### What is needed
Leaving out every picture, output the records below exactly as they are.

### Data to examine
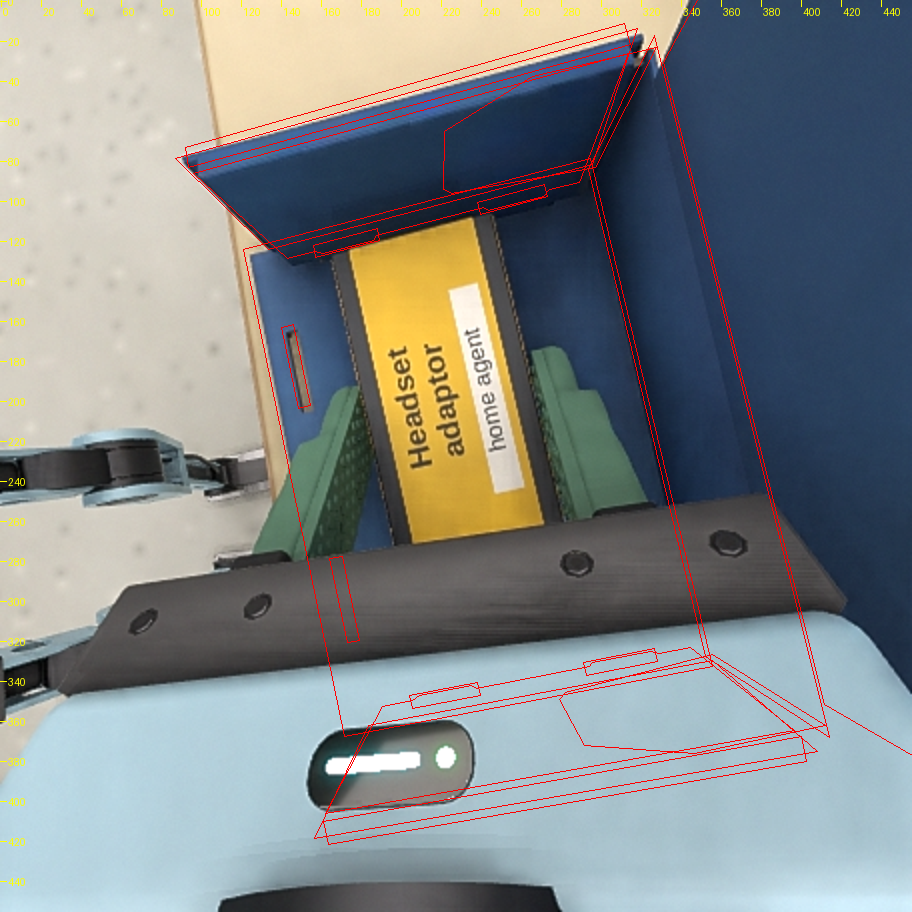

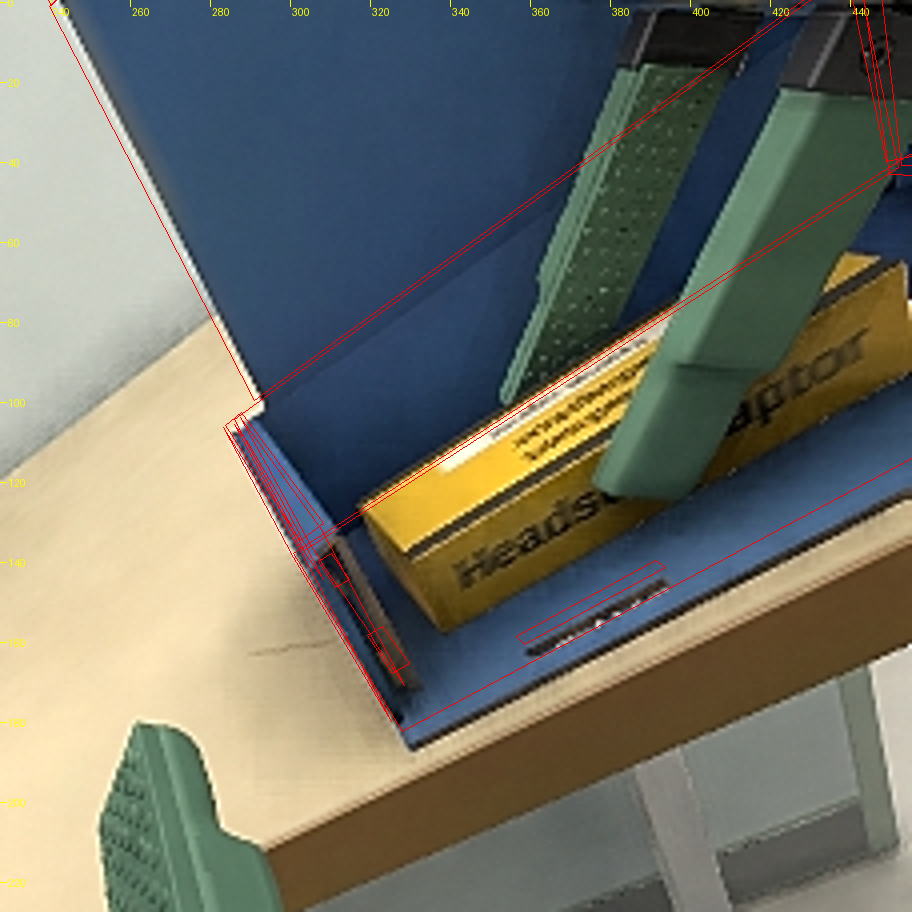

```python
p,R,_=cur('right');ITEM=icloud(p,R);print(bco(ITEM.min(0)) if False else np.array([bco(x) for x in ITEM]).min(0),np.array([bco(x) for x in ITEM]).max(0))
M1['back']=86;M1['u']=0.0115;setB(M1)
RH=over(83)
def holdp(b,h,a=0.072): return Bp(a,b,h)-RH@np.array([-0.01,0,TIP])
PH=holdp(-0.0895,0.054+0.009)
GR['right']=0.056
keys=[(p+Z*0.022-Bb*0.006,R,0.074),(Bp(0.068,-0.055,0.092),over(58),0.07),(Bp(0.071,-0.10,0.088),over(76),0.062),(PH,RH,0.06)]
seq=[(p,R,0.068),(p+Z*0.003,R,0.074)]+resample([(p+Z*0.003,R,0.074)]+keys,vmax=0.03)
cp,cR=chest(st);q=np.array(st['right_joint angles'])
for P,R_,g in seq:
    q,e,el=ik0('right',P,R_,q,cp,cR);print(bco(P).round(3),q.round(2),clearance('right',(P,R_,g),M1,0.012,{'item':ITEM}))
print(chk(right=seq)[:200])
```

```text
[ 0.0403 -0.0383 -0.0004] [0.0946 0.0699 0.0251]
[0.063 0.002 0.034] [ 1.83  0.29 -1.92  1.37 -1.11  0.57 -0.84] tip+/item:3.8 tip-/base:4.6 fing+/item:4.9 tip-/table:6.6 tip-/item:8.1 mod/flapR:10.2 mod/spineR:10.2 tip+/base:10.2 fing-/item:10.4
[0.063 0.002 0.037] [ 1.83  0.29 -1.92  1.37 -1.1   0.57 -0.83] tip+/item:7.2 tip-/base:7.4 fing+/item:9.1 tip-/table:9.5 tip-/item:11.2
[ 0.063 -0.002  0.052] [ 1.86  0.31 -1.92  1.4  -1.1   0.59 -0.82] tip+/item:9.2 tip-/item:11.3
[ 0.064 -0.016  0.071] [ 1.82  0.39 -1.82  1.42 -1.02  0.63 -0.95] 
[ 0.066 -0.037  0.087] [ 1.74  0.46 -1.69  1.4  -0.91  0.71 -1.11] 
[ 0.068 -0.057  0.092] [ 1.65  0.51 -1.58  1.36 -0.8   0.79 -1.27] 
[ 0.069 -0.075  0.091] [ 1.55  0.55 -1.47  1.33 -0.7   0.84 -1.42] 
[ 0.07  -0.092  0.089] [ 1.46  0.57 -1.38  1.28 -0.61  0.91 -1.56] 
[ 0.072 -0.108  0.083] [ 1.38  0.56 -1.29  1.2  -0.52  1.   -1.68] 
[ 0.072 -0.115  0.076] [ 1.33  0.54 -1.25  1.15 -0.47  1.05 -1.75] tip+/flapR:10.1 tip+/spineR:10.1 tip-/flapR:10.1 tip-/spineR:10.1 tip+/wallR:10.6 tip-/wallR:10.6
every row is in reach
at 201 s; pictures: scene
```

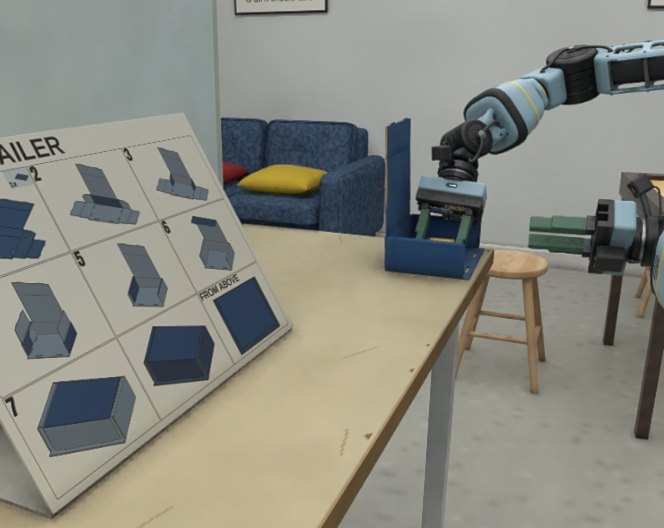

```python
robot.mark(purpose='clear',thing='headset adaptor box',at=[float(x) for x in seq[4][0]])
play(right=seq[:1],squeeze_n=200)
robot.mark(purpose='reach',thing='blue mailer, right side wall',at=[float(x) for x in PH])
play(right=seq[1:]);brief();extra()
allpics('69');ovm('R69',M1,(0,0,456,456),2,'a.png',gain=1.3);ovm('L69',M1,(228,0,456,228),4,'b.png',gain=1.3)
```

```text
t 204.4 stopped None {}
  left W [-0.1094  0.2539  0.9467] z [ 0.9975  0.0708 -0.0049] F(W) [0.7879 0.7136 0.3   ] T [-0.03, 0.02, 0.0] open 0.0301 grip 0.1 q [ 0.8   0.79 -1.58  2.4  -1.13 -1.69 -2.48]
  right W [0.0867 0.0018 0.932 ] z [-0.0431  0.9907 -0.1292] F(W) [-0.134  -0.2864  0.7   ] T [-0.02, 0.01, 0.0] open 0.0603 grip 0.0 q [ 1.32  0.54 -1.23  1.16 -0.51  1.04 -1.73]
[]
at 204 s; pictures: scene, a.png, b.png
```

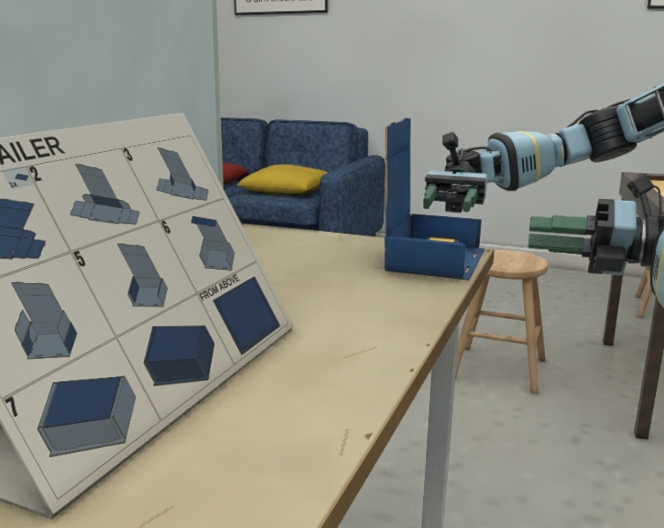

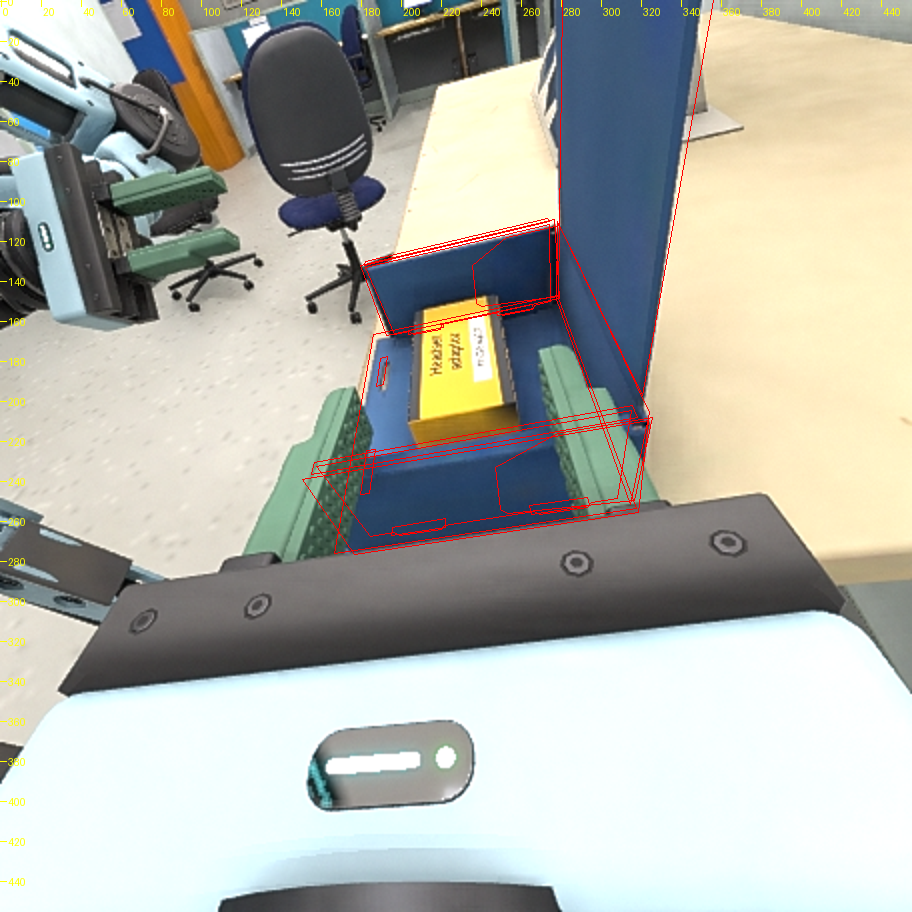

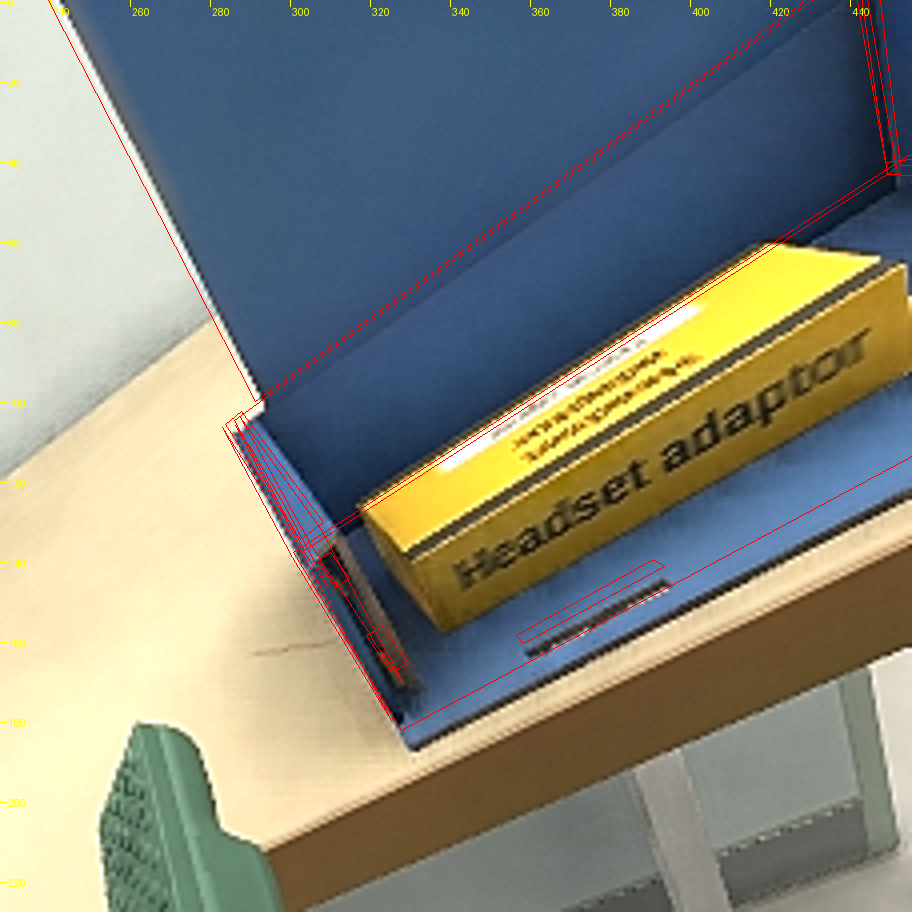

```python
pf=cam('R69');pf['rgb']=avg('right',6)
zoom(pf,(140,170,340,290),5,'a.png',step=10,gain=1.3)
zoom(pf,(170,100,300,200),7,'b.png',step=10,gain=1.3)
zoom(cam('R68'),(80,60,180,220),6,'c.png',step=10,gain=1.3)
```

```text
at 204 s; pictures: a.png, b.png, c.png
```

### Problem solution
```python
p,R,_=cur('right');ITEM=icloud(p,R);print(bco(ITEM.min(0)) if False else np.array([bco(x) for x in ITEM]).min(0),np.array([bco(x) for x in ITEM]).max(0))
M1['back']=86;M1['u']=0.0115;setB(M1)
RH=over(83)
def holdp(b,h,a=0.072): return Bp(a,b,h)-RH@np.array([-0.01,0,TIP])
PH=holdp(-0.0895,0.054+0.009)
GR['right']=0.056
keys=[(p+Z*0.022-Bb*0.006,R,0.074),(Bp(0.068,-0.055,0.092),over(58),0.07),(Bp(0.071,-0.10,0.088),over(76),0.062),(PH,RH,0.06)]
seq=[(p,R,0.068),(p+Z*0.003,R,0.074)]+resample([(p+Z*0.003,R,0.074)]+keys,vmax=0.03)
cp,cR=chest(st);q=np.array(st['right_joint angles'])
for P,R_,g in seq:
    q,e,el=ik0('right',P,R_,q,cp,cR);print(bco(P).round(3),q.round(2),clearance('right',(P,R_,g),M1,0.012,{'item':ITEM}))
print(chk(right=seq)[:200])
```

```text
[ 0.0403 -0.0383 -0.0004] [0.0946 0.0699 0.0251]
[0.063 0.002 0.034] [ 1.83  0.29 -1.92  1.37 -1.11  0.57 -0.84] tip+/item:3.8 tip-/base:4.6 fing+/item:4.9 tip-/table:6.6 tip-/item:8.1 mod/flapR:10.2 mod/spineR:10.2 tip+/base:10.2 fing-/item:10.4
[0.063 0.002 0.037] [ 1.83  0.29 -1.92  1.37 -1.1   0.57 -0.83] tip+/item:7.2 tip-/base:7.4 fing+/item:9.1 tip-/table:9.5 tip-/item:11.2
[ 0.063 -0.002  0.052] [ 1.86  0.31 -1.92  1.4  -1.1   0.59 -0.82] tip+/item:9.2 tip-/item:11.3
[ 0.064 -0.016  0.071] [ 1.82  0.39 -1.82  1.42 -1.02  0.63 -0.95] 
[ 0.066 -0.037  0.087] [ 1.74  0.46 -1.69  1.4  -0.91  0.71 -1.11] 
[ 0.068 -0.057  0.092] [ 1.65  0.51 -1.58  1.36 -0.8   0.79 -1.27] 
[ 0.069 -0.075  0.091] [ 1.55  0.55 -1.47  1.33 -0.7   0.84 -1.42] 
[ 0.07  -0.092  0.089] [ 1.46  0.57 -1.38  1.28 -0.61  0.91 -1.56] 
[ 0.072 -0.108  0.083] [ 1.38  0.56 -1.29  1.2  -0.52  1.   -1.68] 
[ 0.072 -0.115  0.076] [ 1.33  0.54 -1.25  1.15 -0.47  1.05 -1.75] tip+/flapR:10.1 tip+/spineR:10.1 tip-/flapR:10.1 tip-/spineR:10.1 tip+/wallR:10.6 tip-/wallR:10.6
every row is in reach
at 201 s; pictures: scene
```


```python
robot.mark(purpose='clear',thing='headset adaptor box',at=[float(x) for x in seq[4][0]])
play(right=seq[:1],squeeze_n=200)
robot.mark(purpose='reach',thing='blue mailer, right side wall',at=[float(x) for x in PH])
play(right=seq[1:]);brief();extra()
allpics('69');ovm('R69',M1,(0,0,456,456),2,'a.png',gain=1.3);ovm('L69',M1,(228,0,456,228),4,'b.png',gain=1.3)
```

```text
t 204.4 stopped None {}
  left W [-0.1094  0.2539  0.9467] z [ 0.9975  0.0708 -0.0049] F(W) [0.7879 0.7136 0.3   ] T [-0.03, 0.02, 0.0] open 0.0301 grip 0.1 q [ 0.8   0.79 -1.58  2.4  -1.13 -1.69 -2.48]
  right W [0.0867 0.0018 0.932 ] z [-0.0431  0.9907 -0.1292] F(W) [-0.134  -0.2864  0.7   ] T [-0.02, 0.01, 0.0] open 0.0603 grip 0.0 q [ 1.32  0.54 -1.23  1.16 -0.51  1.04 -1.73]
[]
at 204 s; pictures: scene, a.png, b.png
```




```python
pf=cam('R69');pf['rgb']=avg('right',6)
zoom(pf,(140,170,340,290),5,'a.png',step=10,gain=1.3)
zoom(pf,(170,100,300,200),7,'b.png',step=10,gain=1.3)
zoom(cam('R68'),(80,60,180,220),6,'c.png',step=10,gain=1.3)
```

```text
at 204 s; pictures: a.png, b.png, c.png
```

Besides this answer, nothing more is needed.